COLUMBUS, Ohio -- The firm investigating former athletes' allegations of sexual misconduct by a now-dead team doctor at Ohio State University also is reviewing whether he examined high school students, the school confirmed Friday.
Because of the ongoing inquiry, Ohio State cannot share details about what prompted independent investigators to look into Richard Strauss' potential interactions with high school students, university spokesman Benjamin Johnson said.
Male athletes from 14 sports at Ohio State have reported alleged sexual misconduct by Strauss, who was on the faculty and medical staff and published a variety of research.
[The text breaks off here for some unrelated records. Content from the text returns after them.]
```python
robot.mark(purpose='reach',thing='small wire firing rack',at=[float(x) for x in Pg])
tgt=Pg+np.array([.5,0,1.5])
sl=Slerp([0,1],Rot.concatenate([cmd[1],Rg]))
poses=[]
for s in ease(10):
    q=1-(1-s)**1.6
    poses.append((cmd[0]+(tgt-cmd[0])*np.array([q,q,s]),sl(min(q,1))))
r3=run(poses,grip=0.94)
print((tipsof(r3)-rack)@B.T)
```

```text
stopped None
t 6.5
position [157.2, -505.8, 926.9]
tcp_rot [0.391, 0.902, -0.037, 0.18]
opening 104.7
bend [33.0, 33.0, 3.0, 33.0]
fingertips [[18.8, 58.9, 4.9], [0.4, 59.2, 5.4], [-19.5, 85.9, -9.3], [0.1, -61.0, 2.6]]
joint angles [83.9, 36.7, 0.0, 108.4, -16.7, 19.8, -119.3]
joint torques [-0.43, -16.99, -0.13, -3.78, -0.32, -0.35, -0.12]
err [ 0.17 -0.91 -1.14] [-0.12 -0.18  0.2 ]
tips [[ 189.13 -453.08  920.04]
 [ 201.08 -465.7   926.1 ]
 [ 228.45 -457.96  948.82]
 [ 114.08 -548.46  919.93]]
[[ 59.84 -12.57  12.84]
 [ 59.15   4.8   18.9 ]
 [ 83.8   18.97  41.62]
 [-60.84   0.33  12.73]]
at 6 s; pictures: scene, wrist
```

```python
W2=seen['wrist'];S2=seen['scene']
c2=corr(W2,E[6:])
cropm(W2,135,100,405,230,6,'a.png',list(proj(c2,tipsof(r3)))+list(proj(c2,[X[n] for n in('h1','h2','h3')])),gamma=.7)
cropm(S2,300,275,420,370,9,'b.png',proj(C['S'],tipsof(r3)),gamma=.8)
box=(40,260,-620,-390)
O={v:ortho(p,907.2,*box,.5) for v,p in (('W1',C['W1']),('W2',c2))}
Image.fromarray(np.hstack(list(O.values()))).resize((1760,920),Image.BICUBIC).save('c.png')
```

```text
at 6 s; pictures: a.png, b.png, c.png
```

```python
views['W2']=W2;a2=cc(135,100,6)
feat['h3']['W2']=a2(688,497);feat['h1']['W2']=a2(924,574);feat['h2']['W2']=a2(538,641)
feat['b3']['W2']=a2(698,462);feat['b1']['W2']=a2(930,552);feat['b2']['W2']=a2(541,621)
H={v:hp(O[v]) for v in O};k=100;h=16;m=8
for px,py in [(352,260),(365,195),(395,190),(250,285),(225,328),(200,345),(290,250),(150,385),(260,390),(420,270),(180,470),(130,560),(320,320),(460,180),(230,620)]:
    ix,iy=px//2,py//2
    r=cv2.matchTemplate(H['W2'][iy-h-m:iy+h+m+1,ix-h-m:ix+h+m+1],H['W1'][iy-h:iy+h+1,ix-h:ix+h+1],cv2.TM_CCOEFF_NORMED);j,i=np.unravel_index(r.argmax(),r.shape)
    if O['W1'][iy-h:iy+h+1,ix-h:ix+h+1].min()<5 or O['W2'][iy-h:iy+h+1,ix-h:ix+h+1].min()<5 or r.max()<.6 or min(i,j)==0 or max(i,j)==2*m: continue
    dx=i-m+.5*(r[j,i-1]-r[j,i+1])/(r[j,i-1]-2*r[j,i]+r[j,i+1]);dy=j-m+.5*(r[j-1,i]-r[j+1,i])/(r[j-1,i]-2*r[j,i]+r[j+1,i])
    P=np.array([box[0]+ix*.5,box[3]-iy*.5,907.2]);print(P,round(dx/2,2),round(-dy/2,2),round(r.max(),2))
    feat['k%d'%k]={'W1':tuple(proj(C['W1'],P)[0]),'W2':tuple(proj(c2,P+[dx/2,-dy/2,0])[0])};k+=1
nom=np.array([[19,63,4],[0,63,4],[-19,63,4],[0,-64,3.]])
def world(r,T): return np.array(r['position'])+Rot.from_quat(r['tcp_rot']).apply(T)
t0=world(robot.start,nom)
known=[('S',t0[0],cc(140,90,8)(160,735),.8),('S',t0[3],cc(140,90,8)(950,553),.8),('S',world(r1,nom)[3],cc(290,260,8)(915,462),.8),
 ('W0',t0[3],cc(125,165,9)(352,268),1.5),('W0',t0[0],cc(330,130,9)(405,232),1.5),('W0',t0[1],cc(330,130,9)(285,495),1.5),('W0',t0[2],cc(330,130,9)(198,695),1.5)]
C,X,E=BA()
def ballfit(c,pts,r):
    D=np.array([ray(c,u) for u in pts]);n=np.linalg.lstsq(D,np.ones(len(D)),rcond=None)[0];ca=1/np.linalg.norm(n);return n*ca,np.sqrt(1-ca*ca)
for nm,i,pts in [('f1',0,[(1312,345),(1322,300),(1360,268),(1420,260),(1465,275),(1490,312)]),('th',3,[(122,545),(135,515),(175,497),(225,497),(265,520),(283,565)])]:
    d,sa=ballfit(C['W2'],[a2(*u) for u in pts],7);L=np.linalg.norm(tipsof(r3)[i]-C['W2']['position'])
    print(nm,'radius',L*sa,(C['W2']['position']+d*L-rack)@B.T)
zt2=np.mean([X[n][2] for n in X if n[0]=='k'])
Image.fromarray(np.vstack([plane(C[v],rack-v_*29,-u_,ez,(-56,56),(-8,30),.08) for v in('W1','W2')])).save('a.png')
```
One study by Strauss and two colleagues looked at weight loss in male amateur wrestlers, including one high school wrestler, according to a 1985 article published in the Journal of the American Medical Association. It doesn't specify the wrestlers' schools or whether or how each of the authors interacted with the athletes.
Strauss died in 2005, and it was ruled a suicide. Messages left by The Associated Press seeking comment from his surviving relatives about the allegations against him haven't been returned.
Allegations also have been raised about his work in student health services and his private, off-campus medical office later in his career.
Ohio State has not released details about the claims but said more than 150 former students and witnesses have been interviewed so far. The school has urged anyone with information about Strauss to contact the independent investigators from Seattle-based law firm Perkins Coie.
A statement from the school said it is "deeply concerned for everyone who may have been affected by his actions" and remains "steadfastly committed to uncovering the truth."
The investigators are looking into what happened and what, if anything, the university knew about the allegations.
Strauss joined Ohio State in 1978 and was affiliated with the university in various roles until retiring from the faculty as professor emeritus in 1998.
His Ohio State employment records indicate he previously had researched, taught or practiced medicine at Harvard University, Rutgers University, the University of Pennsylvania, the University of Washington and the University of Hawaii.
In a note saved in his personnel file, Strauss said he had acted as a part-time team physician at the universities with which he was associated. He didn't specify the teams with which he worked or in what capacity.
Strauss did postdoctoral research in physiology at Washington from 1968-70, taught at Hawaii from 1972-74 and did one year of medical residency at Rutgers from 1974-75, according to those schools.
His resume said he taught physiology at Penn between 1970-72; was a research fellow in medicine at Harvard Medical School and Boston's Peter Bent Brigham Hospital from 1975-77; and was a fellow in sports medicine at Children's Hospital Medical Center in Boston before moving to Ohio State.
A spokesman for Penn said it has no record of Strauss working with athletics or in clinical care there.
Representatives for Harvard Medical School and what is now Brigham and Women's Hospital have said they couldn't provide further information about Strauss' work or whether any concerns were raised about him.
Associated Press reporter Andrew Welsh-Huggins in Columbus contributed to this report.